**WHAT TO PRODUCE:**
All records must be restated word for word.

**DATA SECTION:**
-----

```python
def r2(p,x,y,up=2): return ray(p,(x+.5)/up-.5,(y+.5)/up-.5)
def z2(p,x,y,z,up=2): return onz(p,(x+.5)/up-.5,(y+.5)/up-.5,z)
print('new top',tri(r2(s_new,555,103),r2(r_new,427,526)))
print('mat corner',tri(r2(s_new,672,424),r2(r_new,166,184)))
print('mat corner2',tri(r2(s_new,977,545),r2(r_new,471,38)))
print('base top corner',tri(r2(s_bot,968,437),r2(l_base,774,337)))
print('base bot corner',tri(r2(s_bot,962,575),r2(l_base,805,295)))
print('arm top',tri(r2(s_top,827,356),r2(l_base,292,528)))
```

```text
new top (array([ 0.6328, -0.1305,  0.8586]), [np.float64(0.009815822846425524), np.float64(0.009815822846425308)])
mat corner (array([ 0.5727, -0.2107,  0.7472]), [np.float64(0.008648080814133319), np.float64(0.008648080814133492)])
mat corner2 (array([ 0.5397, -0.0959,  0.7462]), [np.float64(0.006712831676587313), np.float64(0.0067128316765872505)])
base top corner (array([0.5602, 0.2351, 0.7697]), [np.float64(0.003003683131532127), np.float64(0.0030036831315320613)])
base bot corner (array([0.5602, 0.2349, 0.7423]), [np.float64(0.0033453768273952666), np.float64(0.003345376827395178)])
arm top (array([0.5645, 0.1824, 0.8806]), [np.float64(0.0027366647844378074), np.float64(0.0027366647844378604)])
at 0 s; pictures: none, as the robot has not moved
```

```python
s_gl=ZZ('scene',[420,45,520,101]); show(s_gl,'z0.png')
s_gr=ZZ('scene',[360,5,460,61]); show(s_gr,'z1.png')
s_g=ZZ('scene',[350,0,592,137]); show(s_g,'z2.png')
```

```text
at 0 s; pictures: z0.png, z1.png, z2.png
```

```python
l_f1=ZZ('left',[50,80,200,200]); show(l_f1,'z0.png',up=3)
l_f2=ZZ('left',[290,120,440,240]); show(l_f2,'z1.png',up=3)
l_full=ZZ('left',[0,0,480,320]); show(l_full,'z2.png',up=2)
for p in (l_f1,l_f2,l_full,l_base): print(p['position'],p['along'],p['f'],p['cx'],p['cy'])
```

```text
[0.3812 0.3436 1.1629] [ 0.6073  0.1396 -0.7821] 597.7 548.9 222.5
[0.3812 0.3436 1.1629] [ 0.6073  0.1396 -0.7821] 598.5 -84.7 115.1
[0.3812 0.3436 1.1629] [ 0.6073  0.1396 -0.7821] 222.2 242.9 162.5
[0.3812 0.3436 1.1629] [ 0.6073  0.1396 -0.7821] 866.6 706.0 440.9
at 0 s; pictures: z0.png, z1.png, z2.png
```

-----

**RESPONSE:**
```python
def r2(p,x,y,up=2): return ray(p,(x+.5)/up-.5,(y+.5)/up-.5)
def z2(p,x,y,z,up=2): return onz(p,(x+.5)/up-.5,(y+.5)/up-.5,z)
print('new top',tri(r2(s_new,555,103),r2(r_new,427,526)))
print('mat corner',tri(r2(s_new,672,424),r2(r_new,166,184)))
print('mat corner2',tri(r2(s_new,977,545),r2(r_new,471,38)))
print('base top corner',tri(r2(s_bot,968,437),r2(l_base,774,337)))
print('base bot corner',tri(r2(s_bot,962,575),r2(l_base,805,295)))
print('arm top',tri(r2(s_top,827,356),r2(l_base,292,528)))
```

```text
new top (array([ 0.6328, -0.1305,  0.8586]), [np.float64(0.009815822846425524), np.float64(0.009815822846425308)])
mat corner (array([ 0.5727, -0.2107,  0.7472]), [np.float64(0.008648080814133319), np.float64(0.008648080814133492)])
mat corner2 (array([ 0.5397, -0.0959,  0.7462]), [np.float64(0.006712831676587313), np.float64(0.0067128316765872505)])
base top corner (array([0.5602, 0.2351, 0.7697]), [np.float64(0.003003683131532127), np.float64(0.0030036831315320613)])
base bot corner (array([0.5602, 0.2349, 0.7423]), [np.float64(0.0033453768273952666), np.float64(0.003345376827395178)])
arm top (array([0.5645, 0.1824, 0.8806]), [np.float64(0.0027366647844378074), np.float64(0.0027366647844378604)])
at 0 s; pictures: none, as the robot has not moved
```

```python
s_gl=ZZ('scene',[420,45,520,101]); show(s_gl,'z0.png')
s_gr=ZZ('scene',[360,5,460,61]); show(s_gr,'z1.png')
s_g=ZZ('scene',[350,0,592,137]); show(s_g,'z2.png')
```

```text
at 0 s; pictures: z0.png, z1.png, z2.png
```

```python
l_f1=ZZ('left',[50,80,200,200]); show(l_f1,'z0.png',up=3)
l_f2=ZZ('left',[290,120,440,240]); show(l_f2,'z1.png',up=3)
l_full=ZZ('left',[0,0,480,320]); show(l_full,'z2.png',up=2)
for p in (l_f1,l_f2,l_full,l_base): print(p['position'],p['along'],p['f'],p['cx'],p['cy'])
```

```text
[0.3812 0.3436 1.1629] [ 0.6073  0.1396 -0.7821] 597.7 548.9 222.5
[0.3812 0.3436 1.1629] [ 0.6073  0.1396 -0.7821] 598.5 -84.7 115.1
[0.3812 0.3436 1.1629] [ 0.6073  0.1396 -0.7821] 222.2 242.9 162.5
[0.3812 0.3436 1.1629] [ 0.6073  0.1396 -0.7821] 866.6 706.0 440.9
at 0 s; pictures: z0.png, z1.png, z2.png
```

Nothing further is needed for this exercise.